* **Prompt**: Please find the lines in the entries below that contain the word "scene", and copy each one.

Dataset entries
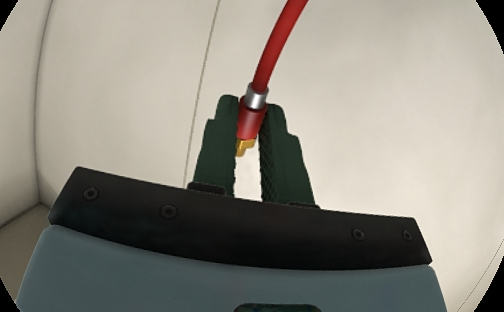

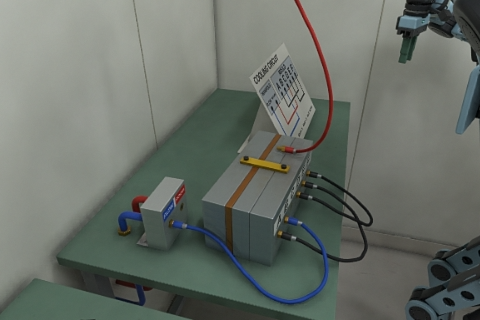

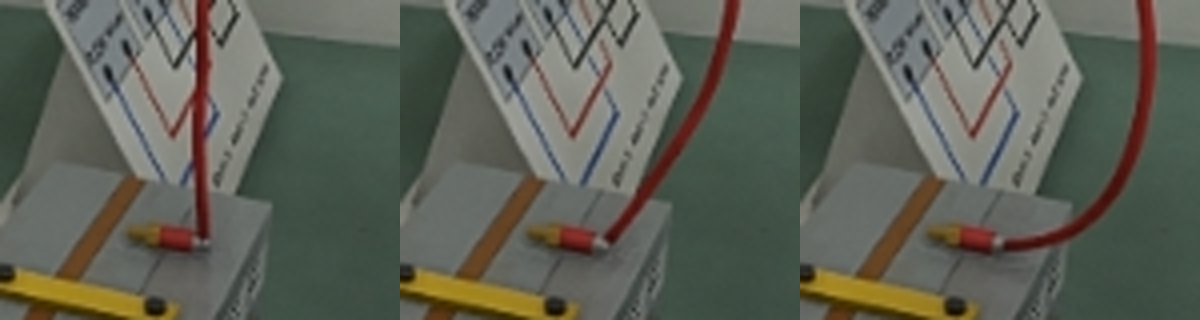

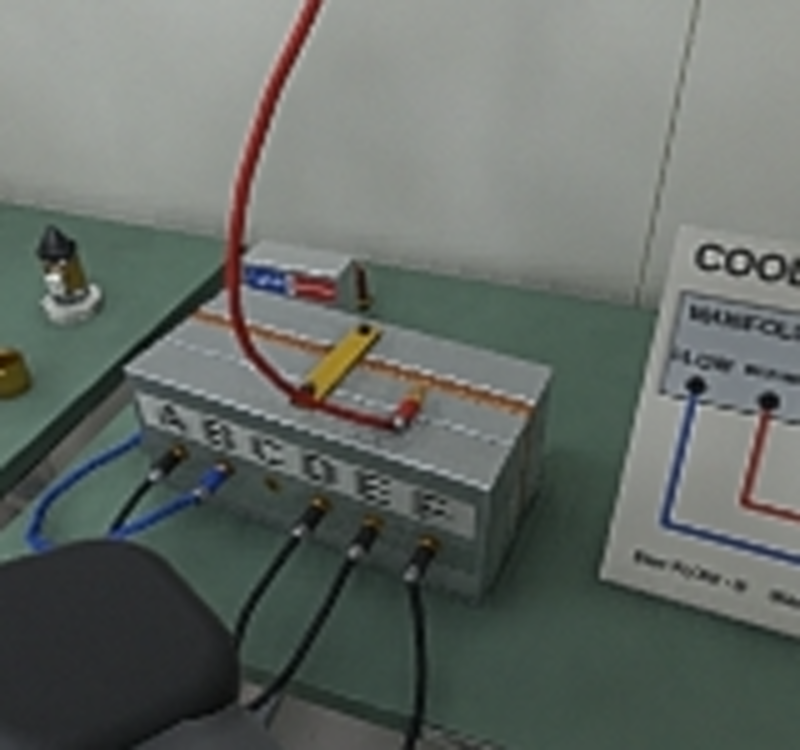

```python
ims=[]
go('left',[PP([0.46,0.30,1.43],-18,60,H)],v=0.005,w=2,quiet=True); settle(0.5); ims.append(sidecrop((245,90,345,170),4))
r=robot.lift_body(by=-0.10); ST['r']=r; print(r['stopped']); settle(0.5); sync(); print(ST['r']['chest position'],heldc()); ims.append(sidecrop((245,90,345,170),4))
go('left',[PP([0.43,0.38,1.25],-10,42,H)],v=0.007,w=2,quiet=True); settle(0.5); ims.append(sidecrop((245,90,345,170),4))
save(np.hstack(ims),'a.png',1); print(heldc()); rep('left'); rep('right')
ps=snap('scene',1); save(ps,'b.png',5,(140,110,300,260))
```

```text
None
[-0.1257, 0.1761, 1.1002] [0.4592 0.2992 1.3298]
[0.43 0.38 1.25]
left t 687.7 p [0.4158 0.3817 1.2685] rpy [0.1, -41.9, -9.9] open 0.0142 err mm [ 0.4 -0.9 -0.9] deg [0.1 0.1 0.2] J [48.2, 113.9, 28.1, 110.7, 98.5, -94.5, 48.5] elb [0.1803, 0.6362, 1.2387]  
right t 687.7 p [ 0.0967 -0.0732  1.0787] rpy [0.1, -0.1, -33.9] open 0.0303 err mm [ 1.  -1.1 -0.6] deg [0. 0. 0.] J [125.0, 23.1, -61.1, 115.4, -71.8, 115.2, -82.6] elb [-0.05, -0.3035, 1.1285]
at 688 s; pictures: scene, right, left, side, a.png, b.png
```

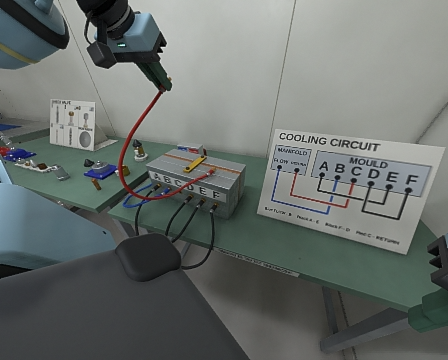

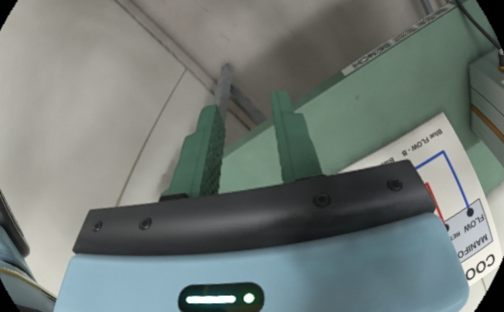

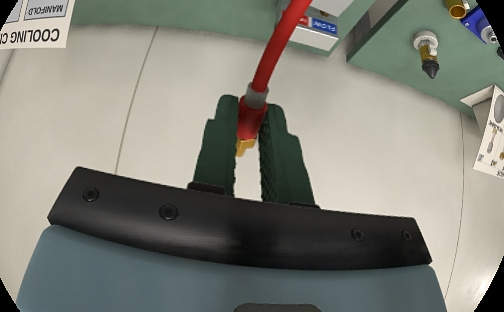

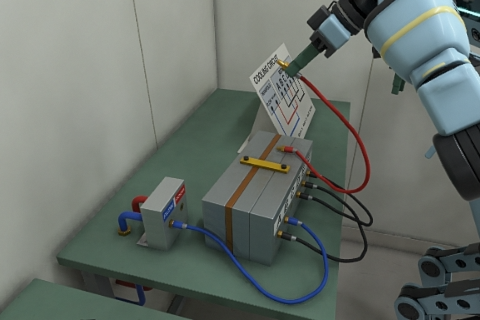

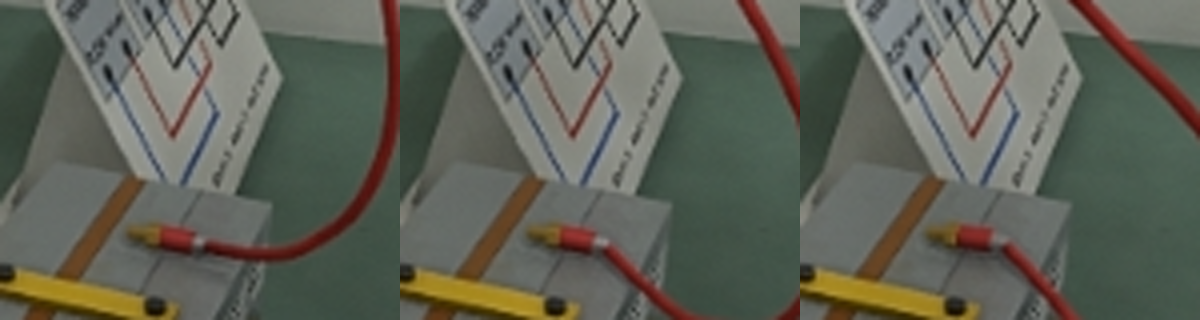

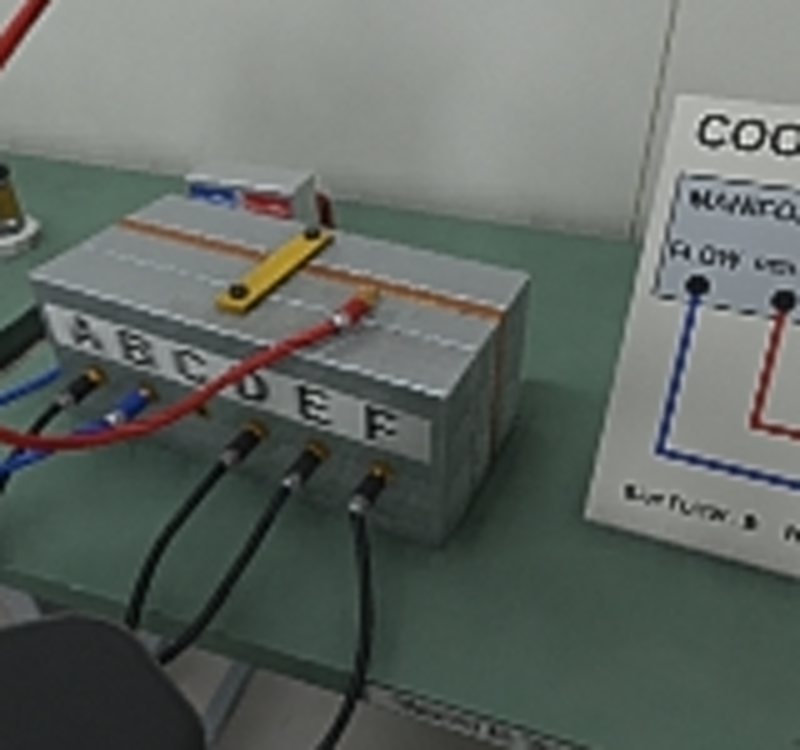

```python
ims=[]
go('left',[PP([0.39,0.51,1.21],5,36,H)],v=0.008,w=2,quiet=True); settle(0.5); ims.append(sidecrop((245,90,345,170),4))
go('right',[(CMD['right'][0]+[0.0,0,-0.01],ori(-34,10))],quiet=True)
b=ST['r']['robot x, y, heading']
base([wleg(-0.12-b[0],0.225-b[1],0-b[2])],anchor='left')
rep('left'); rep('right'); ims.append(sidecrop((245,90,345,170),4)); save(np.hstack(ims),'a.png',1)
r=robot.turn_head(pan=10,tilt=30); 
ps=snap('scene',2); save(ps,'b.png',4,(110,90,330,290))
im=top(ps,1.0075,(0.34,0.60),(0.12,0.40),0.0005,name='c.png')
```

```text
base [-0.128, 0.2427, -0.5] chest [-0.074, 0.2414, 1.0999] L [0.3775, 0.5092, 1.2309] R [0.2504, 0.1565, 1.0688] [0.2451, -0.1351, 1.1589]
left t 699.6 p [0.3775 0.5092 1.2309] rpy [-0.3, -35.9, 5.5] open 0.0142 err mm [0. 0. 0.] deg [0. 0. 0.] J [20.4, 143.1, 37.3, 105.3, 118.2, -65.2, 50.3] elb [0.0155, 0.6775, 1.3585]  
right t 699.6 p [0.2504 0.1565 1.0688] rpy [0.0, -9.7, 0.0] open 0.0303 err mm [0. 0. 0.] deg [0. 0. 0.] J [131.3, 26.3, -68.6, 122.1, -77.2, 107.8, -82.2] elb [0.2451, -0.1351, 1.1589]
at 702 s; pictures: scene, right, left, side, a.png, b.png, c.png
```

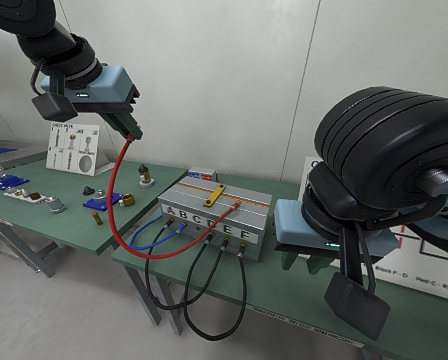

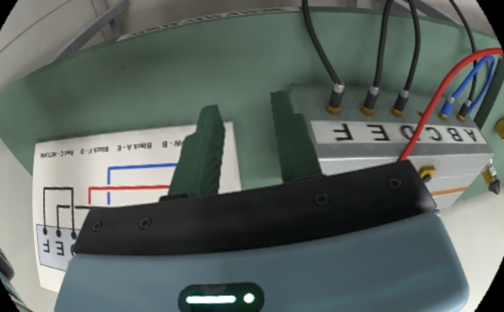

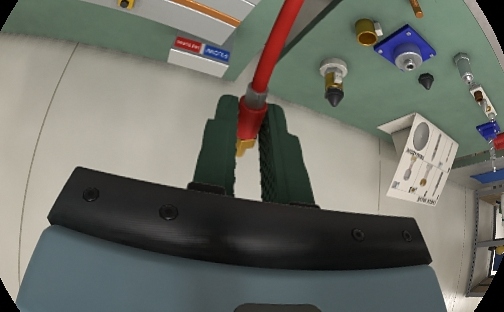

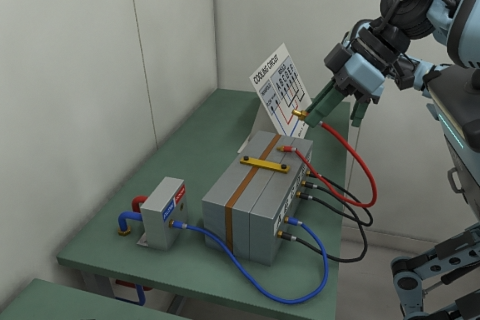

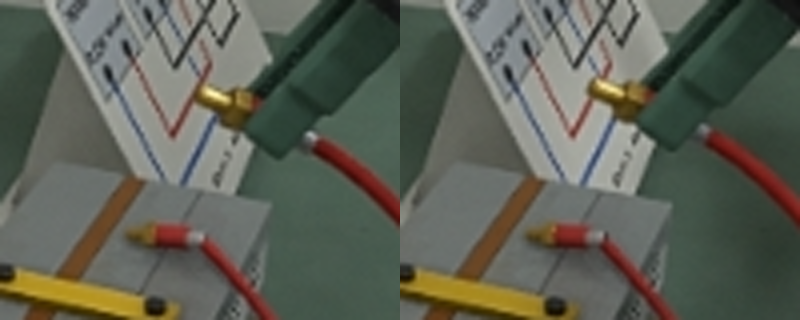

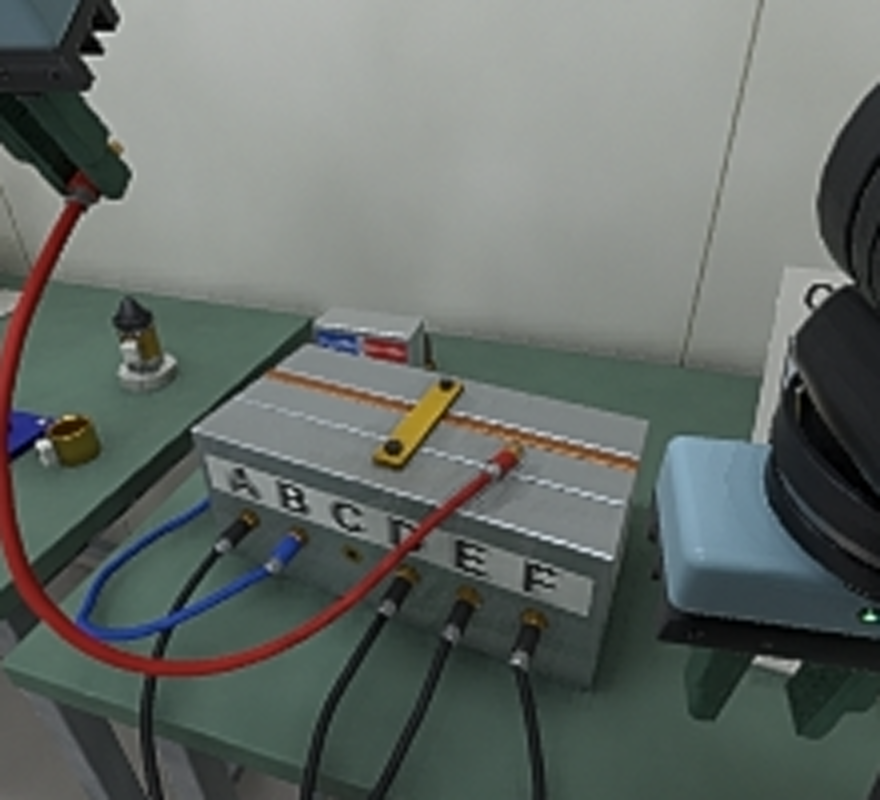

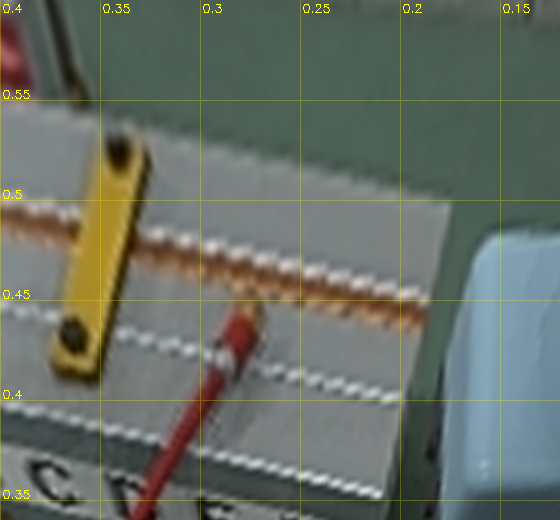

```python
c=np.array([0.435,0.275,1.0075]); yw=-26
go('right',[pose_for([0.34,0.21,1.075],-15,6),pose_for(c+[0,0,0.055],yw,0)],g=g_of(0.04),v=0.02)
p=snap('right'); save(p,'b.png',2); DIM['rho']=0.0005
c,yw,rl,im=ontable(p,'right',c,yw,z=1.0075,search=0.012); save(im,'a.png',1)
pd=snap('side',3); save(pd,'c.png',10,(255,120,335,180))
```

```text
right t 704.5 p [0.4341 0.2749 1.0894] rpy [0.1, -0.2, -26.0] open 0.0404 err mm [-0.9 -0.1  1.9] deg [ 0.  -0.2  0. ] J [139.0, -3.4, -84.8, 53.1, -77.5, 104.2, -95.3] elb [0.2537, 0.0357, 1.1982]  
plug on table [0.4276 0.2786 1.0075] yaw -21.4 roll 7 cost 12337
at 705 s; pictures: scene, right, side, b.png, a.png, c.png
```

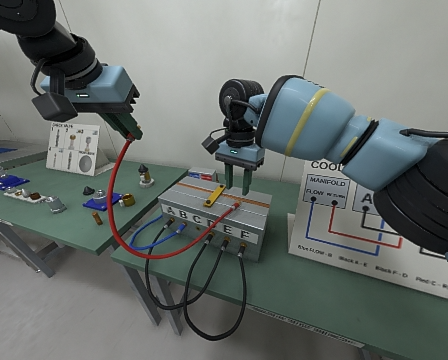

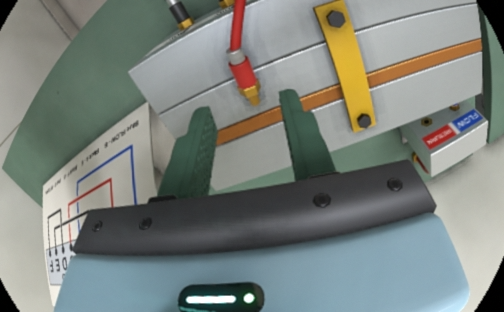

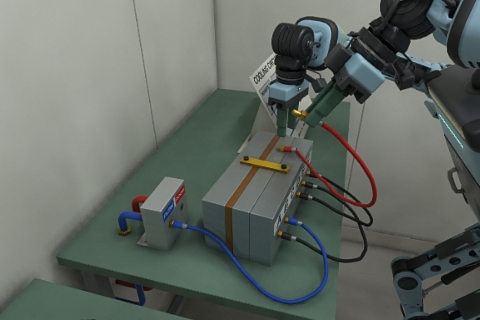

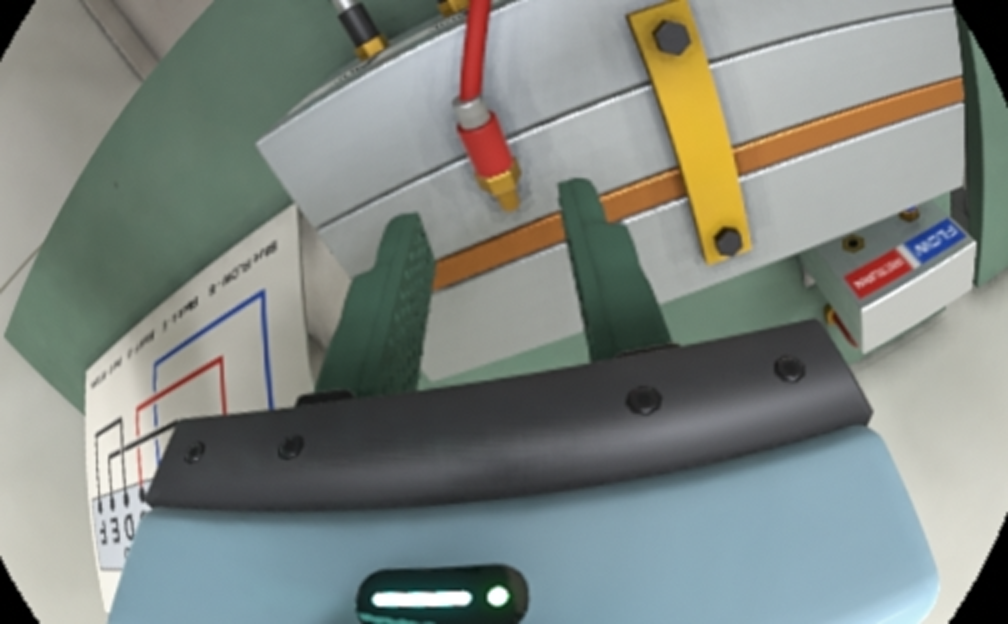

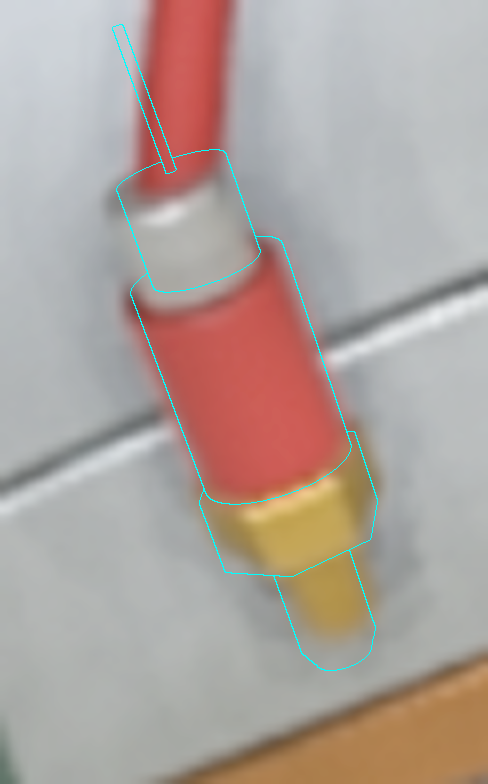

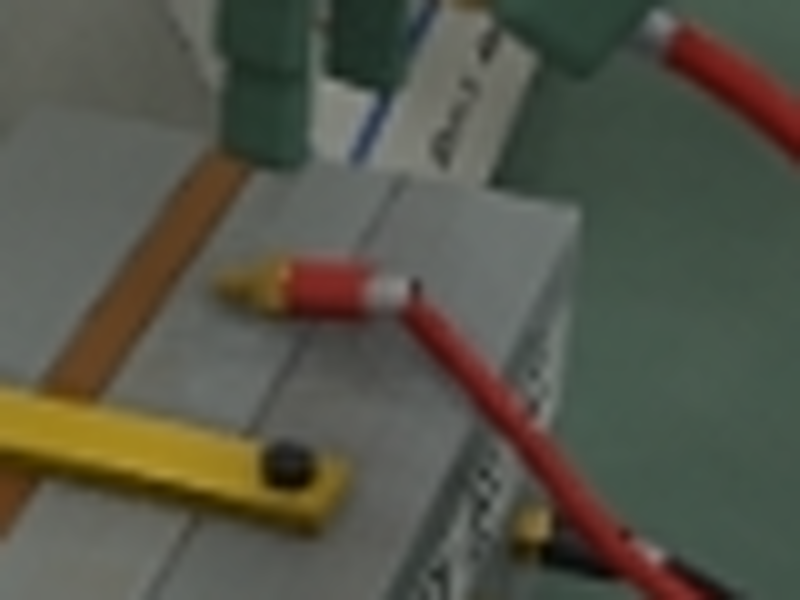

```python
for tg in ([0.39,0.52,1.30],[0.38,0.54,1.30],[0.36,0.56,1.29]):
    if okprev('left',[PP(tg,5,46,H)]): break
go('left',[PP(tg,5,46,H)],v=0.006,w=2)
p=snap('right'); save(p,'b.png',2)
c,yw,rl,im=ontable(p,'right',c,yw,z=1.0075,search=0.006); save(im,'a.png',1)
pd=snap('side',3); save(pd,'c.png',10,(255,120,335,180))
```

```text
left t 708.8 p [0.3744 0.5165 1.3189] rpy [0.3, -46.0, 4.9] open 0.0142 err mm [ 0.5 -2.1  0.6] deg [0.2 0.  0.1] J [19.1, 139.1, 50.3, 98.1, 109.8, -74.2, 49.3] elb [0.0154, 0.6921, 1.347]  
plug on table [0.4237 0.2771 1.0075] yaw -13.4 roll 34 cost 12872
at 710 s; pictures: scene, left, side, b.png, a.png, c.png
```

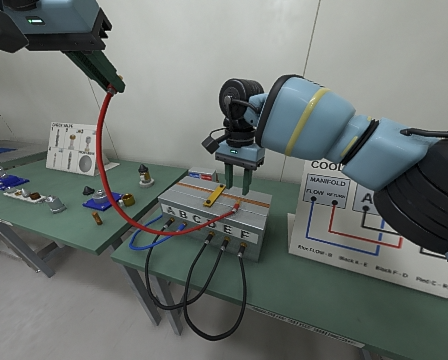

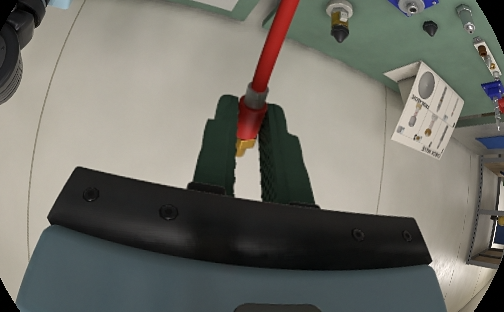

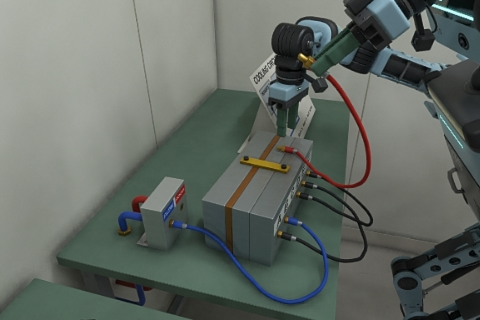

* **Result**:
ps=snap('scene',1); save(ps,'b.png',5,(140,110,300,260))
at 688 s; pictures: scene, right, left, side, a.png, b.png
ps=snap('scene',2); save(ps,'b.png',4,(110,90,330,290))
at 702 s; pictures: scene, right, left, side, a.png, b.png, c.png
at 705 s; pictures: scene, right, side, b.png, a.png, c.png
at 710 s; pictures: scene, left, side, b.png, a.png, c.png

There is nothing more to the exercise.